The problem at hand:

I am looking for a helmet similar to a Pickelhaube. The character to wear this helmet is an Airship engineer of Austro-Hungarian origin, a Luftschiffengel, but during the war he was captured by American forces and given the choice to go to a prisoner concentration camp, or switch sides to the American-Prussian (and possibly British) Union, fighting against the U.S. Confederate/French/Austrian-Mexican forces.

In a moment of Chivalry, President Abraham Lincoln (the alternate reality one who survived the assasination attempt by Booth), decides to extend amnesty to the captured Austro-Hungarian Luftschiffengel, and in an extreme act of grace, the US Army re-names them Airship Angels, and also allow for the pressed crew members to wear uniforms reminescent of their Germanic past. A new draft of US Army uniform specifications is issued to the new service branch division of Airship Corps of Engineers.

The Airship Corps of Engineers Officer Service Uniform is comprised of the following:

1. Landing party, Indoors and Warm Weather Service Suit. With Black Denim Lederhosen-style Short Trousers, Brown Woollen Thigh-high Socks, White Short Sleeve Service Shirt with appropriate rank insignia, Navy Canvas Fatigue Blouse (similar to US Civil War shell jackets) with appropriate rank insignia, All Terrain Leather Boots with Brown Suede Gaiters, and a Torso Protection Device for use with lifting harnesses in the form of an Steel Armoured Silk and Brass Corset. Black Felt Bavarian style hat with appropriate rank insignia or service branch insignia (similar to a fusion between a Trlby Hat and a US Cavalry Slouch Hat).

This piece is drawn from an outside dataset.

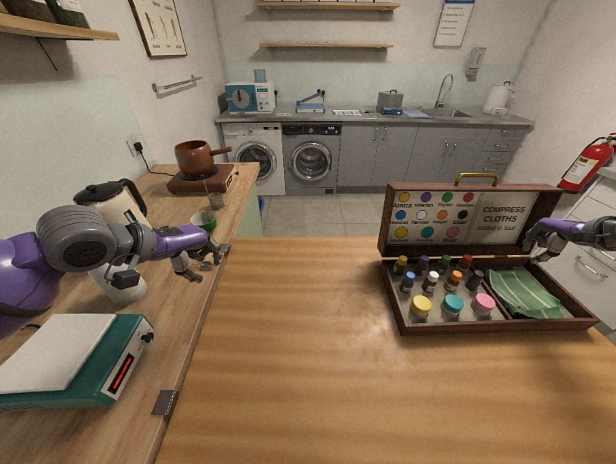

2. Landing Party Cool Weather Service uniform for cooler climes and formal occasions. As above but will include a thick Woollen Navy Winged Cloak Coat instead of the Canvas Fatigue Blouse, Brown Leather Wool-lined Gloves, Long Black Denim Trousers with appropriate rank/service coloured piping, and a Pickelhaube inspired helmet lined for high altitude or alpine weather conditions.

3. High altitude Fatigue Suit, to be determined as of yet - it will be a cross between an Inuit/Eskimo suit and an aviator overall, with built in heating elements with high altitude goggles and oxygen respirator helmet.

This thread would probably cover the latter two elements of the uniform:

1. Pickelhaube inspired helmet lined for high altitude or alpine weather conditions.

2. High altitude goggles and oxygen respirator helmet.

I start with real-world examples, some of which are the pictures I had posted in the other thread:

A Prussian Flamethrowers or Firefighter Protective Helmet probably from WWI, in the period 1914-18


An Austro-Hungarian Couirassier Helmet, ca. 1870. The French wore similar helmets.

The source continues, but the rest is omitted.